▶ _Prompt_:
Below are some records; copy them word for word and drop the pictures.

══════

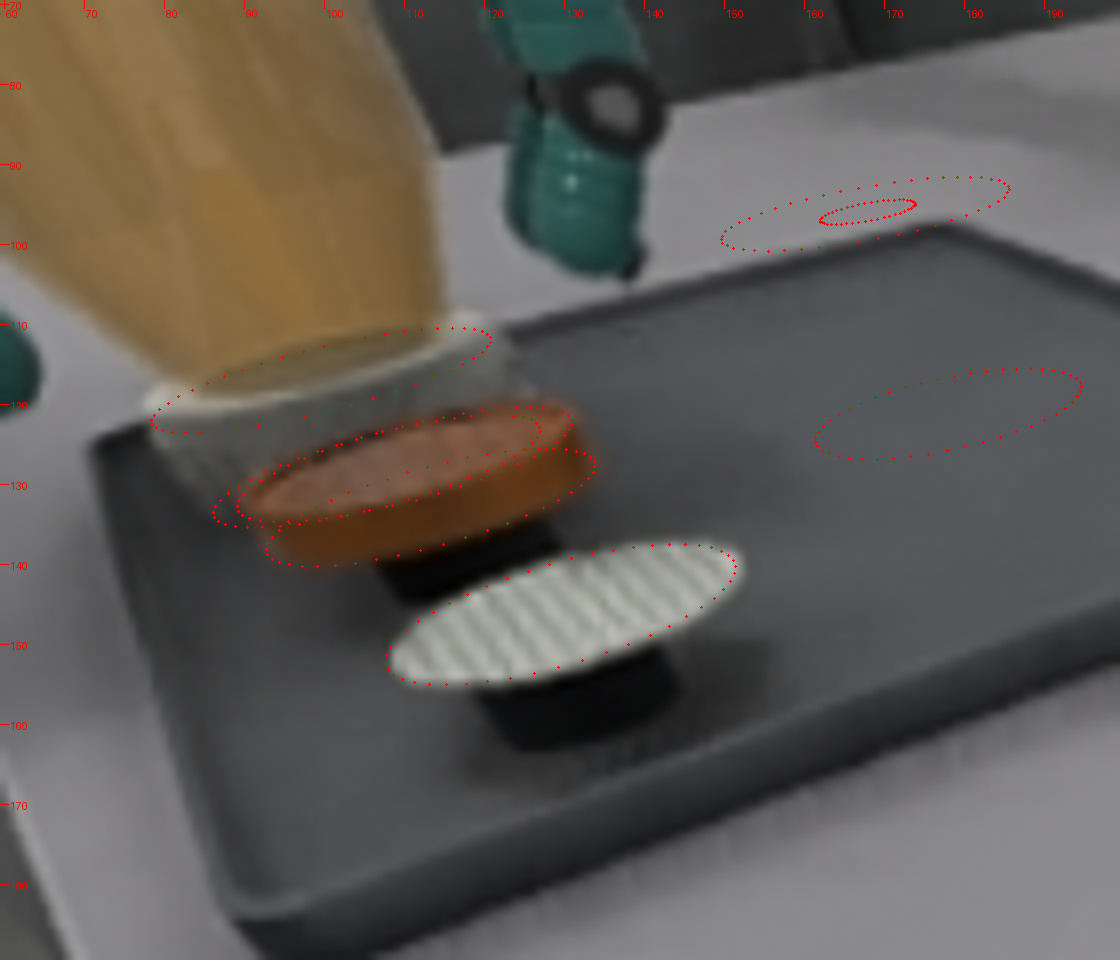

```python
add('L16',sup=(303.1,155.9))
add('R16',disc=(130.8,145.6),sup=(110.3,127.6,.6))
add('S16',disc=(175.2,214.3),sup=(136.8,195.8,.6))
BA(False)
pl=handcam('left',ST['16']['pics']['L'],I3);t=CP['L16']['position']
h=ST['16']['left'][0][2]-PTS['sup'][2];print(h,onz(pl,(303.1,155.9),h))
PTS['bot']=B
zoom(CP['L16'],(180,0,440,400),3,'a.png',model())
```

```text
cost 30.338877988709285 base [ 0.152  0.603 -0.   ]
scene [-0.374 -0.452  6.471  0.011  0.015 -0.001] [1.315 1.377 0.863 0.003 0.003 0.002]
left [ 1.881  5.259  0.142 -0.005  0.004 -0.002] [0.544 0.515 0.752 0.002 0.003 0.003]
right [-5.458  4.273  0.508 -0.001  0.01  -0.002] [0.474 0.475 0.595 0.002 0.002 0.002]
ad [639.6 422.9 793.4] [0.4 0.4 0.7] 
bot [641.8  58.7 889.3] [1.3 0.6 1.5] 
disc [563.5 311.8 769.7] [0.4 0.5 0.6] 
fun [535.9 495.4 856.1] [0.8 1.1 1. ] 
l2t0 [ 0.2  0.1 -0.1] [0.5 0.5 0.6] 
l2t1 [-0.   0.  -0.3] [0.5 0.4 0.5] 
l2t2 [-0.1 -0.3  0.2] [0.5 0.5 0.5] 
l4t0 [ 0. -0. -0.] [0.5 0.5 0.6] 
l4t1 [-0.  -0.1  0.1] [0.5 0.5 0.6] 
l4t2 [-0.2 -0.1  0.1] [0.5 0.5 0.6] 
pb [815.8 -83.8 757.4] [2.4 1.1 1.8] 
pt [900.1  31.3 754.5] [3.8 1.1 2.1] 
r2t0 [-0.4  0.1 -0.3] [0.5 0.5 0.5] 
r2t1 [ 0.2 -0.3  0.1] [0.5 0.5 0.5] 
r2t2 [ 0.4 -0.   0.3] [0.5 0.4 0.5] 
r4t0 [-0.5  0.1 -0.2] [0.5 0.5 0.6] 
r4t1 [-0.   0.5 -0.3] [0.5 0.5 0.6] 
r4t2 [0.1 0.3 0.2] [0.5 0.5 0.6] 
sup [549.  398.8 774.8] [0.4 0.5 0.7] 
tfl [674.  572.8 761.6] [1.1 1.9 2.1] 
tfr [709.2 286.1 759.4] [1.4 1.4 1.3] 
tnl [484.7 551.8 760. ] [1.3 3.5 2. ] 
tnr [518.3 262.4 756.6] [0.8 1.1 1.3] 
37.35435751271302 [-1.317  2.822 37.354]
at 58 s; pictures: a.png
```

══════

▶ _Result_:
```python
add('L16',sup=(303.1,155.9))
add('R16',disc=(130.8,145.6),sup=(110.3,127.6,.6))
add('S16',disc=(175.2,214.3),sup=(136.8,195.8,.6))
BA(False)
pl=handcam('left',ST['16']['pics']['L'],I3);t=CP['L16']['position']
h=ST['16']['left'][0][2]-PTS['sup'][2];print(h,onz(pl,(303.1,155.9),h))
PTS['bot']=B
zoom(CP['L16'],(180,0,440,400),3,'a.png',model())
```

```text
cost 30.338877988709285 base [ 0.152  0.603 -0.   ]
scene [-0.374 -0.452  6.471  0.011  0.015 -0.001] [1.315 1.377 0.863 0.003 0.003 0.002]
left [ 1.881  5.259  0.142 -0.005  0.004 -0.002] [0.544 0.515 0.752 0.002 0.003 0.003]
right [-5.458  4.273  0.508 -0.001  0.01  -0.002] [0.474 0.475 0.595 0.002 0.002 0.002]
ad [639.6 422.9 793.4] [0.4 0.4 0.7] 
bot [641.8  58.7 889.3] [1.3 0.6 1.5] 
disc [563.5 311.8 769.7] [0.4 0.5 0.6] 
fun [535.9 495.4 856.1] [0.8 1.1 1. ] 
l2t0 [ 0.2  0.1 -0.1] [0.5 0.5 0.6] 
l2t1 [-0.   0.  -0.3] [0.5 0.4 0.5] 
l2t2 [-0.1 -0.3  0.2] [0.5 0.5 0.5] 
l4t0 [ 0. -0. -0.] [0.5 0.5 0.6] 
l4t1 [-0.  -0.1  0.1] [0.5 0.5 0.6] 
l4t2 [-0.2 -0.1  0.1] [0.5 0.5 0.6] 
pb [815.8 -83.8 757.4] [2.4 1.1 1.8] 
pt [900.1  31.3 754.5] [3.8 1.1 2.1] 
r2t0 [-0.4  0.1 -0.3] [0.5 0.5 0.5] 
r2t1 [ 0.2 -0.3  0.1] [0.5 0.5 0.5] 
r2t2 [ 0.4 -0.   0.3] [0.5 0.4 0.5] 
r4t0 [-0.5  0.1 -0.2] [0.5 0.5 0.6] 
r4t1 [-0.   0.5 -0.3] [0.5 0.5 0.6] 
r4t2 [0.1 0.3 0.2] [0.5 0.5 0.6] 
sup [549.  398.8 774.8] [0.4 0.5 0.7] 
tfl [674.  572.8 761.6] [1.1 1.9 2.1] 
tfr [709.2 286.1 759.4] [1.4 1.4 1.3] 
tnl [484.7 551.8 760. ] [1.3 3.5 2. ] 
tnr [518.3 262.4 756.6] [0.8 1.1 1.3] 
37.35435751271302 [-1.317  2.822 37.354]
at 58 s; pictures: a.png
```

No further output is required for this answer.